We’re finding that our wealth clients and members who have moved into their strategies are very comfortable with the approach and what’s available to them in terms of geographical diversification, as well as stock markets and different asset classes.
RYK VAN NIEKERK: How much offshore exposure do you think is appropriate?
LINDA SHERLOCK: This is always a difficult one. We really believe that there isn’t an optimal minimum or maximum because it’s actually at an individual level, keeping in mind that our members, if they participate in any retirement structure – be it a retirement annuity or an employee-led fund – are subject to Regulation 28, and the maximum they can expose offshore is 30%, and that’s rand-denominated.
So we don’t prescribe a percentage of offshore that every portfolio should have. What we rather follow is the goal. What is the outcome you’re looking to achieve? Are you going to be living overseas or staying here? Are you going to repatriate funds or are you going to spend the funds overseas? We look at a whole host of other aspects, and then we find the correct amount for the discretionary money that would best meet that goal, taking everything into account, not just the offshore exposure.
RYK VAN NIEKERK: I think it’s the same type of situation as ‘how much is enough?’ It will differ from family to family.
Just lastly, back to the PPS Wealth Advisory team, how big is your team?
LINDA SHERLOCK: We currently have 14 wealth managers nationally spread around the country, and then we have our wealth assistants who support them. So we’re a total team at the moment of 21 people. We look for CFPs [certified financial planners]. We also look for people who have been established in the wealth-management business. Yes, we’re a growing team. We’re actually looking to bring in additional wealth managers in 2022.

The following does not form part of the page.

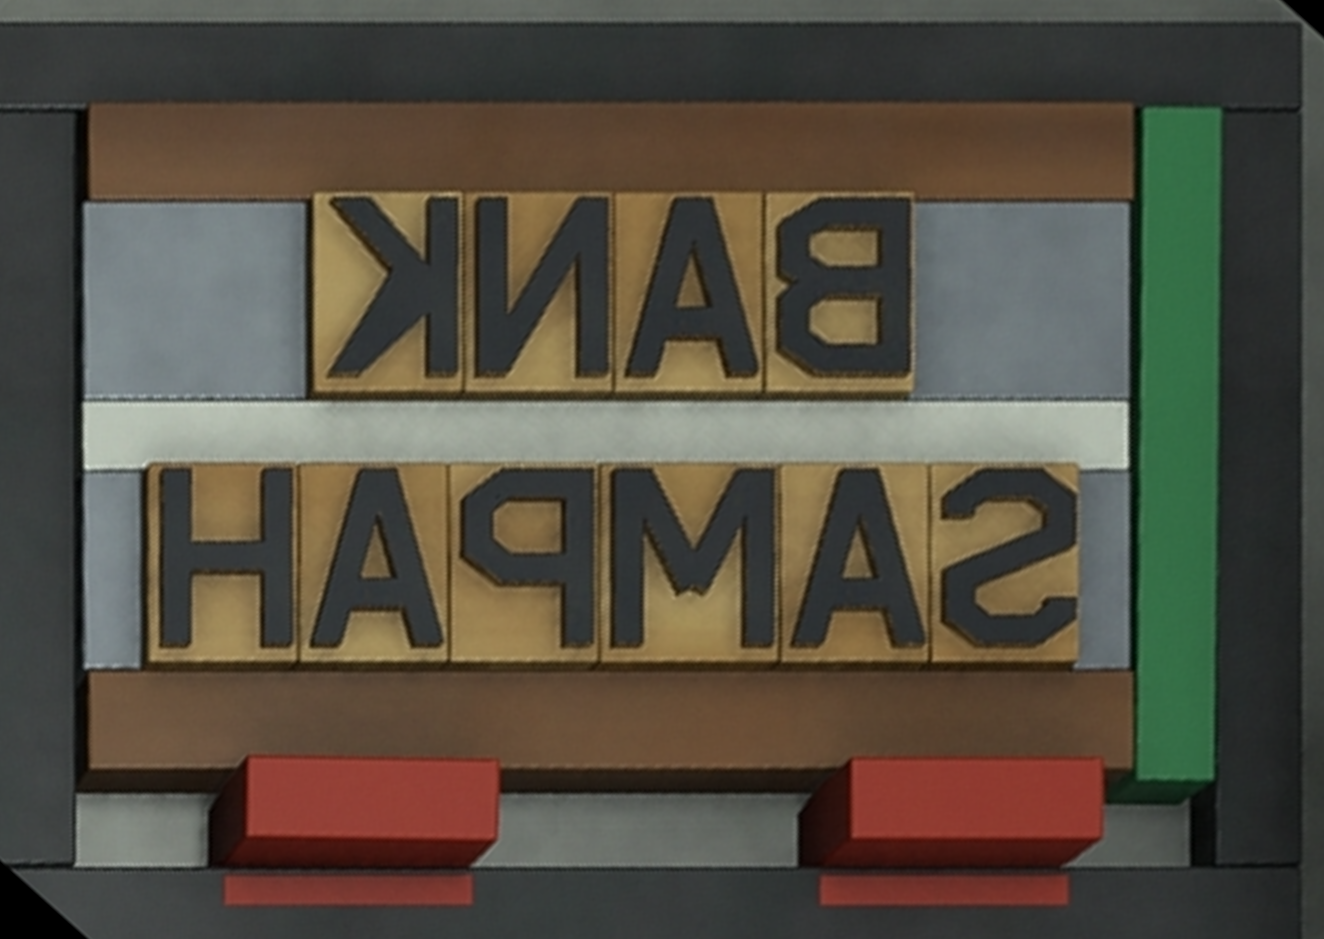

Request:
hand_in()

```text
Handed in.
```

RYK VAN NIEKERK: Linda, thank you so much for your time today and for sharing your insights.
LINDA SHERLOCK: Thank you so much, Ryk, for letting me have this opportunity.
RYK VAN NIEKERK: That was Linda Sherlock. She’s the executive head of PPS Wealth Advisory and Business Development. PPS is of course a licensed insurer and an authorised financial services provider.
Brought to you by PPS Investments.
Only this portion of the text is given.